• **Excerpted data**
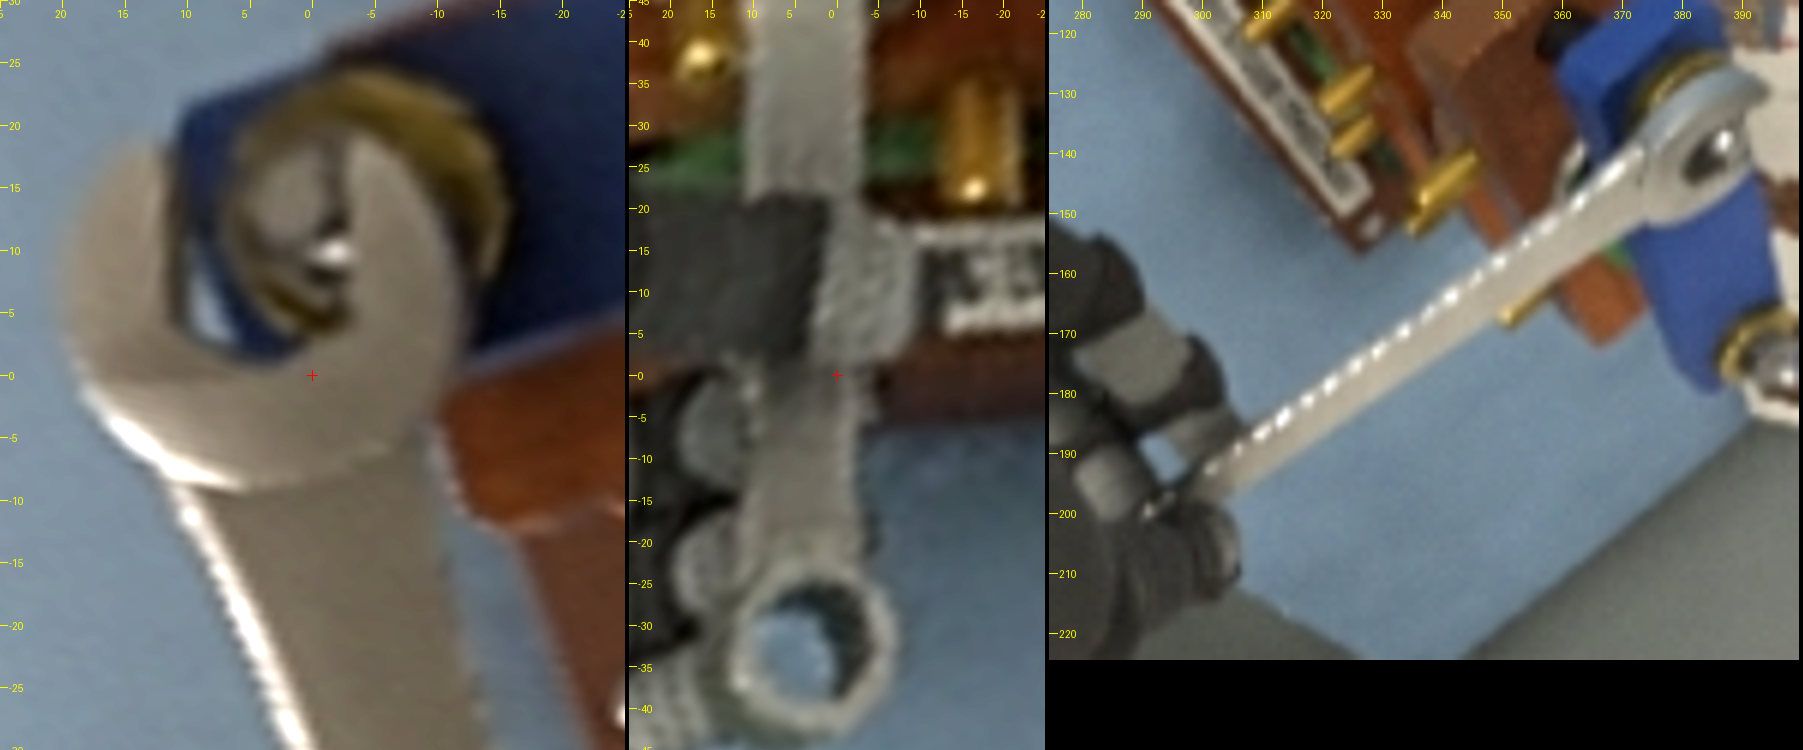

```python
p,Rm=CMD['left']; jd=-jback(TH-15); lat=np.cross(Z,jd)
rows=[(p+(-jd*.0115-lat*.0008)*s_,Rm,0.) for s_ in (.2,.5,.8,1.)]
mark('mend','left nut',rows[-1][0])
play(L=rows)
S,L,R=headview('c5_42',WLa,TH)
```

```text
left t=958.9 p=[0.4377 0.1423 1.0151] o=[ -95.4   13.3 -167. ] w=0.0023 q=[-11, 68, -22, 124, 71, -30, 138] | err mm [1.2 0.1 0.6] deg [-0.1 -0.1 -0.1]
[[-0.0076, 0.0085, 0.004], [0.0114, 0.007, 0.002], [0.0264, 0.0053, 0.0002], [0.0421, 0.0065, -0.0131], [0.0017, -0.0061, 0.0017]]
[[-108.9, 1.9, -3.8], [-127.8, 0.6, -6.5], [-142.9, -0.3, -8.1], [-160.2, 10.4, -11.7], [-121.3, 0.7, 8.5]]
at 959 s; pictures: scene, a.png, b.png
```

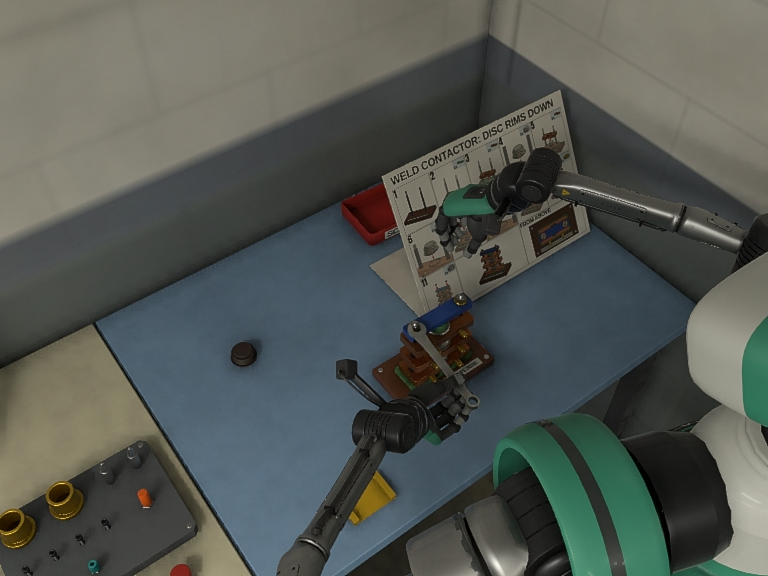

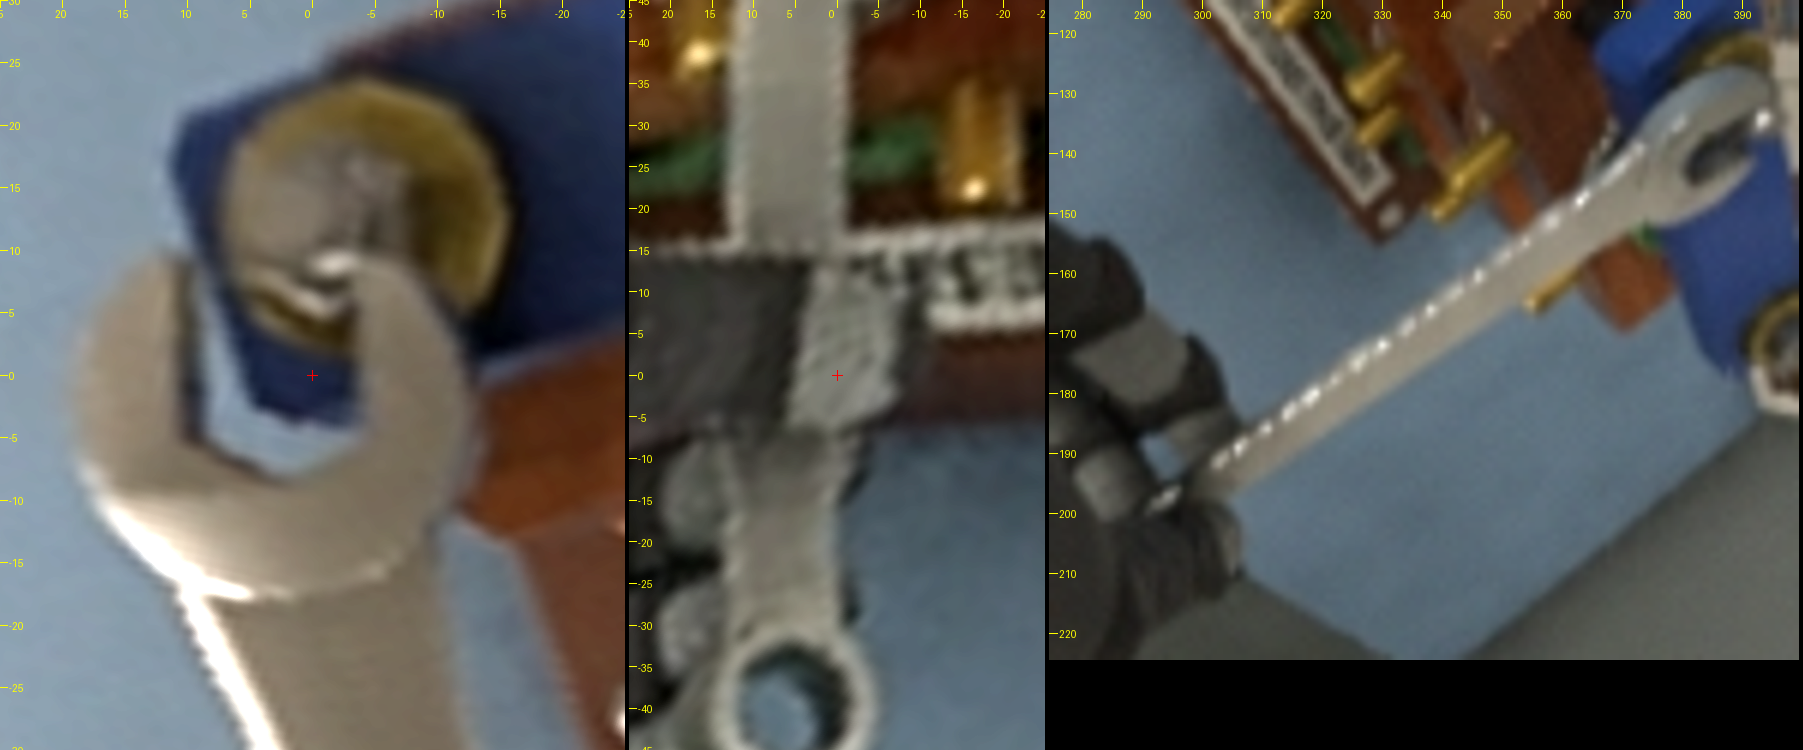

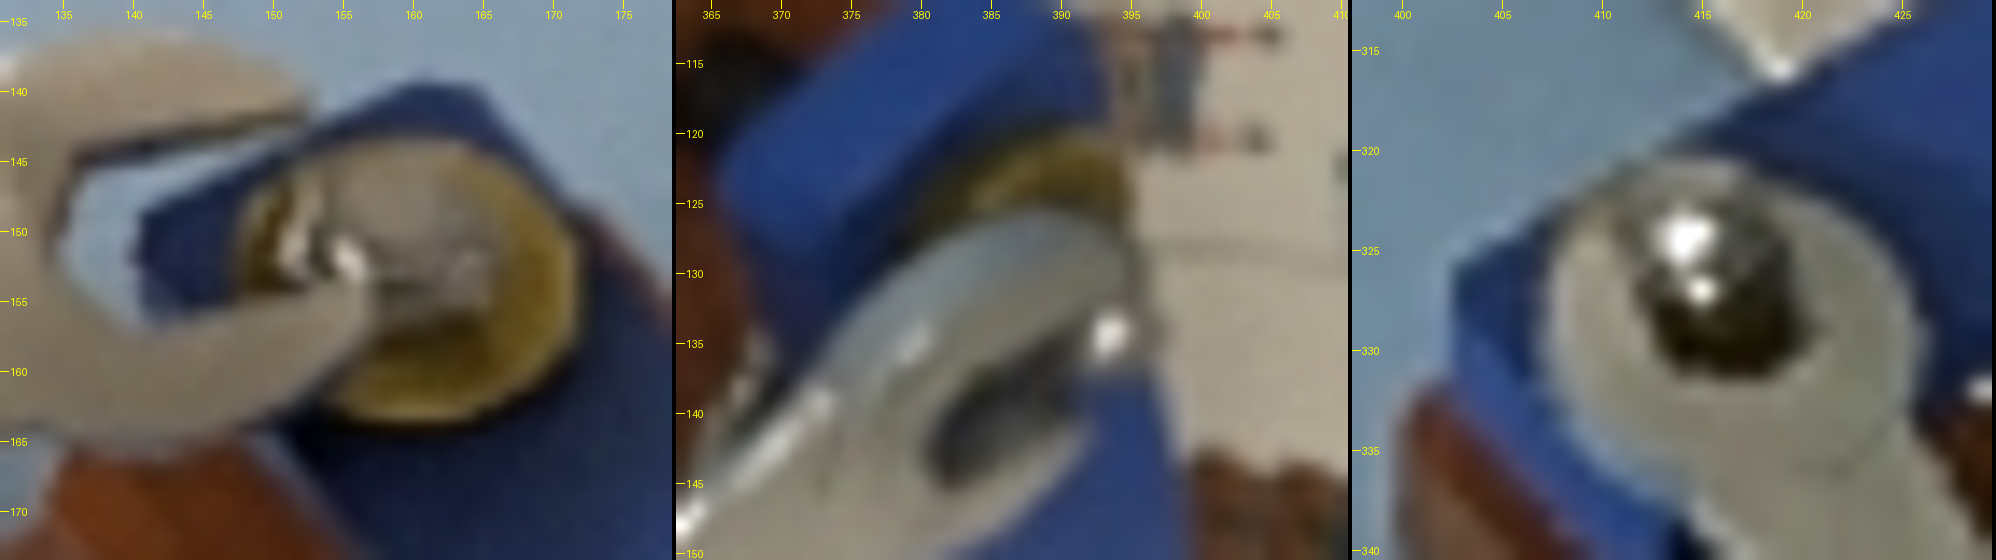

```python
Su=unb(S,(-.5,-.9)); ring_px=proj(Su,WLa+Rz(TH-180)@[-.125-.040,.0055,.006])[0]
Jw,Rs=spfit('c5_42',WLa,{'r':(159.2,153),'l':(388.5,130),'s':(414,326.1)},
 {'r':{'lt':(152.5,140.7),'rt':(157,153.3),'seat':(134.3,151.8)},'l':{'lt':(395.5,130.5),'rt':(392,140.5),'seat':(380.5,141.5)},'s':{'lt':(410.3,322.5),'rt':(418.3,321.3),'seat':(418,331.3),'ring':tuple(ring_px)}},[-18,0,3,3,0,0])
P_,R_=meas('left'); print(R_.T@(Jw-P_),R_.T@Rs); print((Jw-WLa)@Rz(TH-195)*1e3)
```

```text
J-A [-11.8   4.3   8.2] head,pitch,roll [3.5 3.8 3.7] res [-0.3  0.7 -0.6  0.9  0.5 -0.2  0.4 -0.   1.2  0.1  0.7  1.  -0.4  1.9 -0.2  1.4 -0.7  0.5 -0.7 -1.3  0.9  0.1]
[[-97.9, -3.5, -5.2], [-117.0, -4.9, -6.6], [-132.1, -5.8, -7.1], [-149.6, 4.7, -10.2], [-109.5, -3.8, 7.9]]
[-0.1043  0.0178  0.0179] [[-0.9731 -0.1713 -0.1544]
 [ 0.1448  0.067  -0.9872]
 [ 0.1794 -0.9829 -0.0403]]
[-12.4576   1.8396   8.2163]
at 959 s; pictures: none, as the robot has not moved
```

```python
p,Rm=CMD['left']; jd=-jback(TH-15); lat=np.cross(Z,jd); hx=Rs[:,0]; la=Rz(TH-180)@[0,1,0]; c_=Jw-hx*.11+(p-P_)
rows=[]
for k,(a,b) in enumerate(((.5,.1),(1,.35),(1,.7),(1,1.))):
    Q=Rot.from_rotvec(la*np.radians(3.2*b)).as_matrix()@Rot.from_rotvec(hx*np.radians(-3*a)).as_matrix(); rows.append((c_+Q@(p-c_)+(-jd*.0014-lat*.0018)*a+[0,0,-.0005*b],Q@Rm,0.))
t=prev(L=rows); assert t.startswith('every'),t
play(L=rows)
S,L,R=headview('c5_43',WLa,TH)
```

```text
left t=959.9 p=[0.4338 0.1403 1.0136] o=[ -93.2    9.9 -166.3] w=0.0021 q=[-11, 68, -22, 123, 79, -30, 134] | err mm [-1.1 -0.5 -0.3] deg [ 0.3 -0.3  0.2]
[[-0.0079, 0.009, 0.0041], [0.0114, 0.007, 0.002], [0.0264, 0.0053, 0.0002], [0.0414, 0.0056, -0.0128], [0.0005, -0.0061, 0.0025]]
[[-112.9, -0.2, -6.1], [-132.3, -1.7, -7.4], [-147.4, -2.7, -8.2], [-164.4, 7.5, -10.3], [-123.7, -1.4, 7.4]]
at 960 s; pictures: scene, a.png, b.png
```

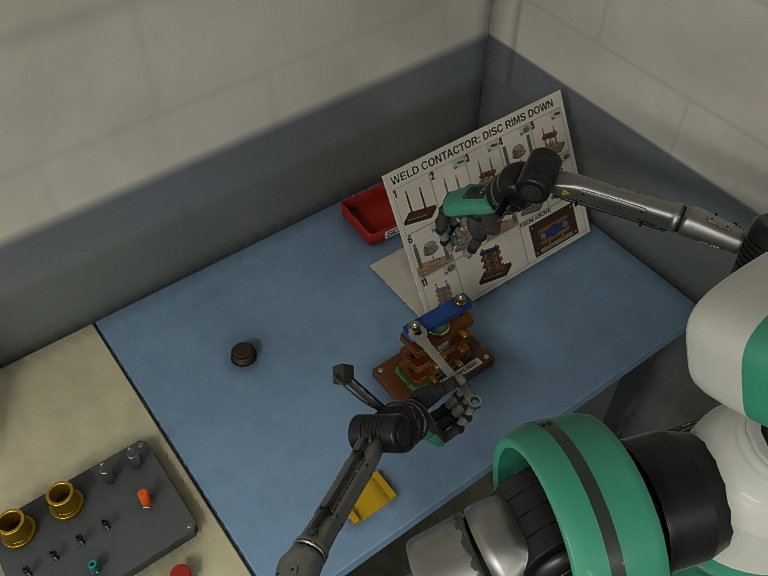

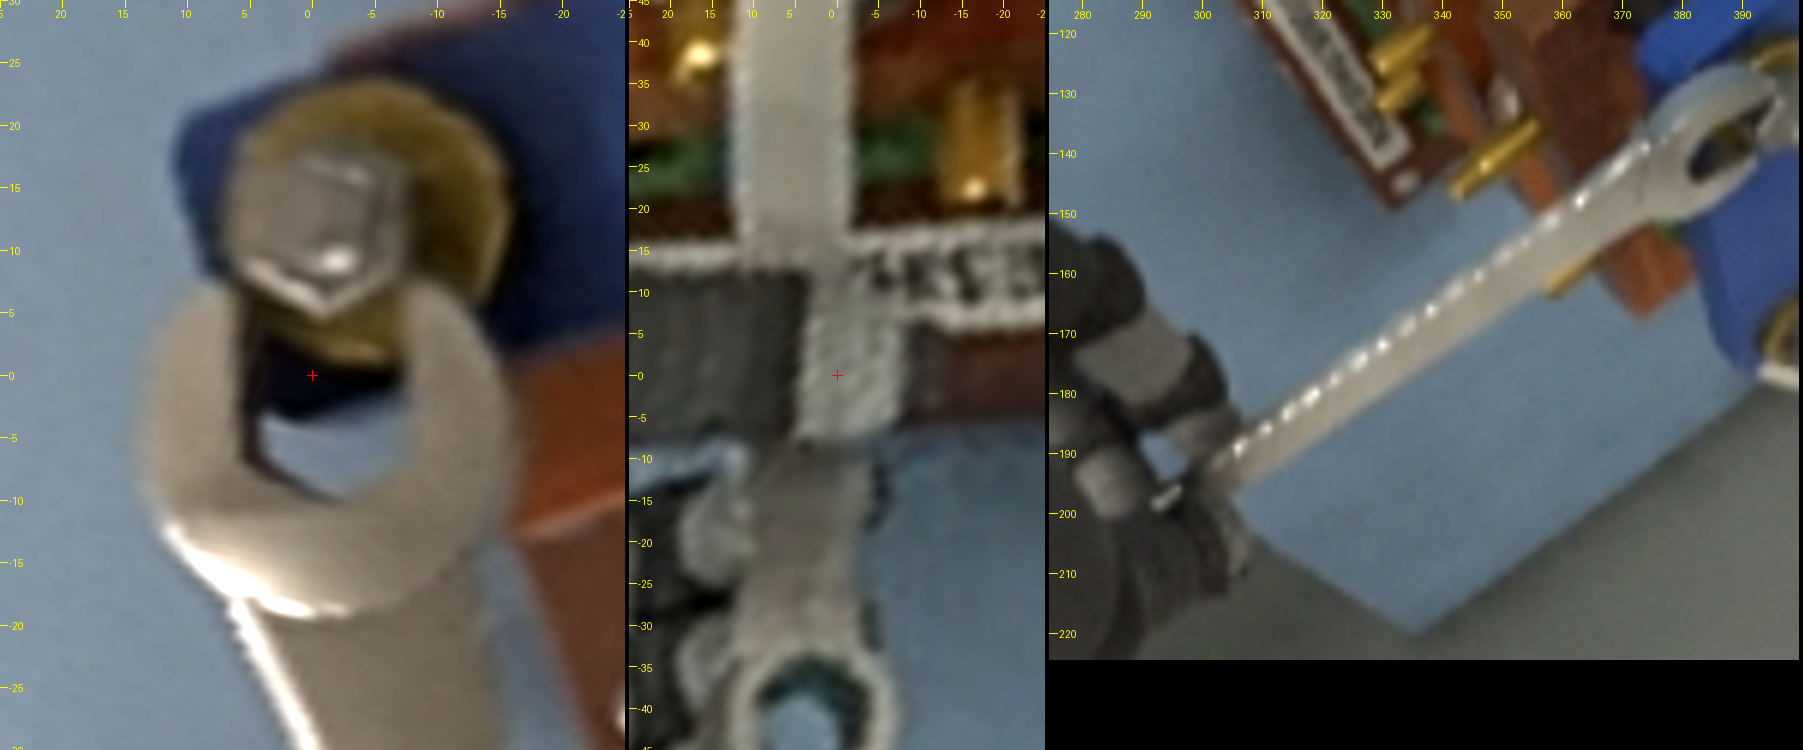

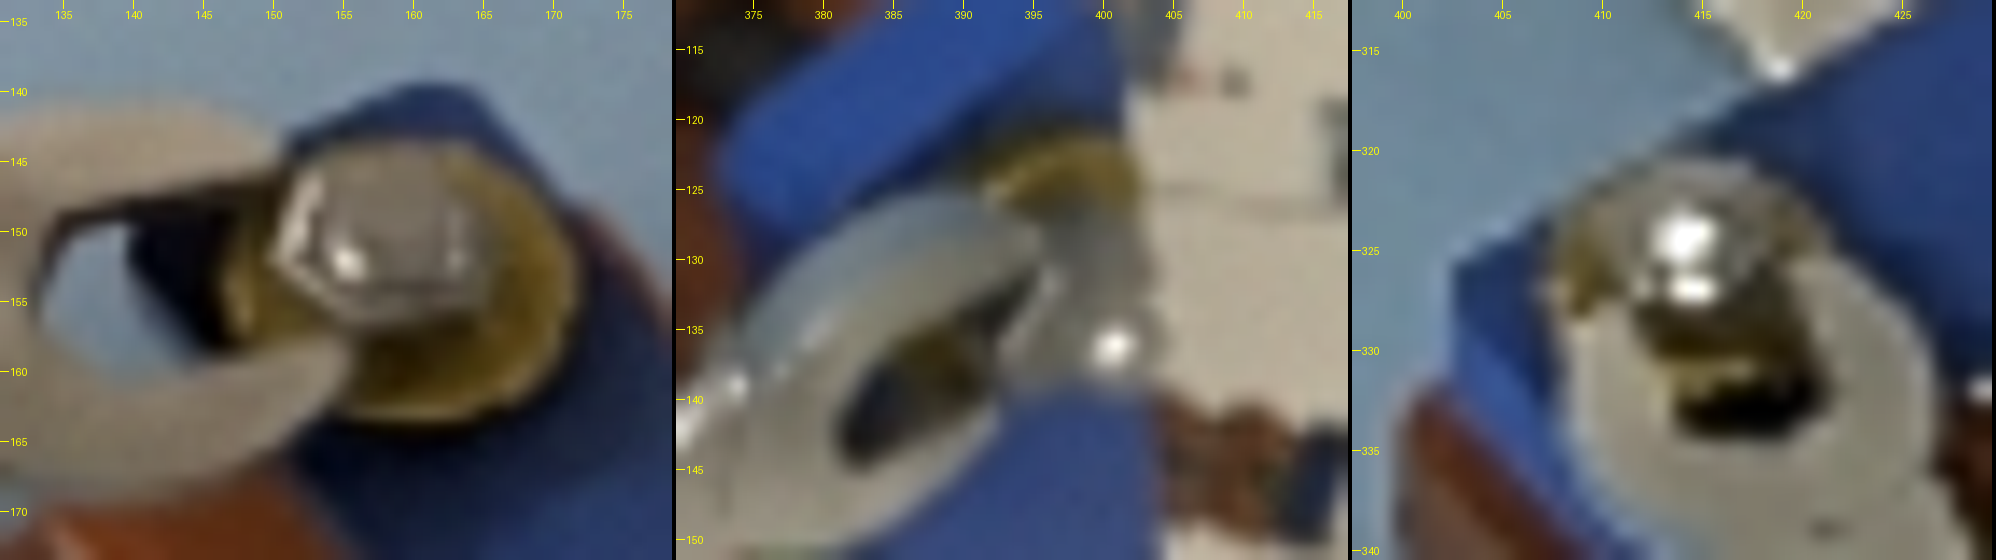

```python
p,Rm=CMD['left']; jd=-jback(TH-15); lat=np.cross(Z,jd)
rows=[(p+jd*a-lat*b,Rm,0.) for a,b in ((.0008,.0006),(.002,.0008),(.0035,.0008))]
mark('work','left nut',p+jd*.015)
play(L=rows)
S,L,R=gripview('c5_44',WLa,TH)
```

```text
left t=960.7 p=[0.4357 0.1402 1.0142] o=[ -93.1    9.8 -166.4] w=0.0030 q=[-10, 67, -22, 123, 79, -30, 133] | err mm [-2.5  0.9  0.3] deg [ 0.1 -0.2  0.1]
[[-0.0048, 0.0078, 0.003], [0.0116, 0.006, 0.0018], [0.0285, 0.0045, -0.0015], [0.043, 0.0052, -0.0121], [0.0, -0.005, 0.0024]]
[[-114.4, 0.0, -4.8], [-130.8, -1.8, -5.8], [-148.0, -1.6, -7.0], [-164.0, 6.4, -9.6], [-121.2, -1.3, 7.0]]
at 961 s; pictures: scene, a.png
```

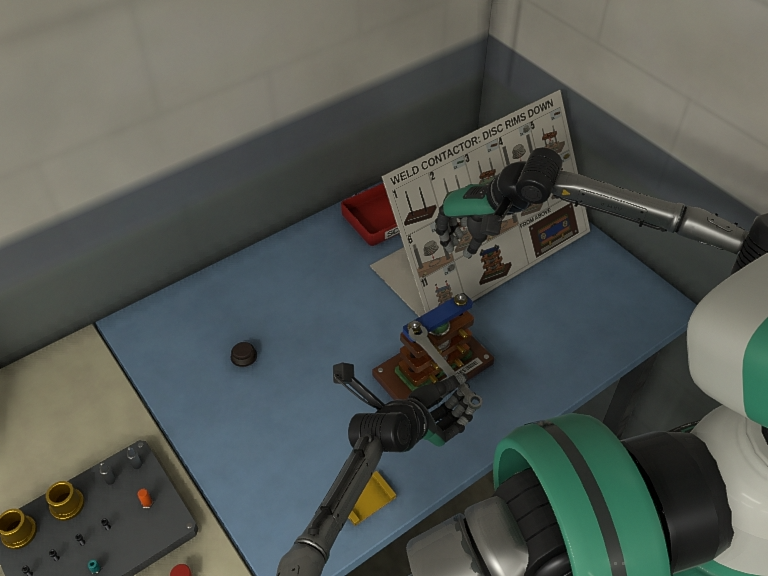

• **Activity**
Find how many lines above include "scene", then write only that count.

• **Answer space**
3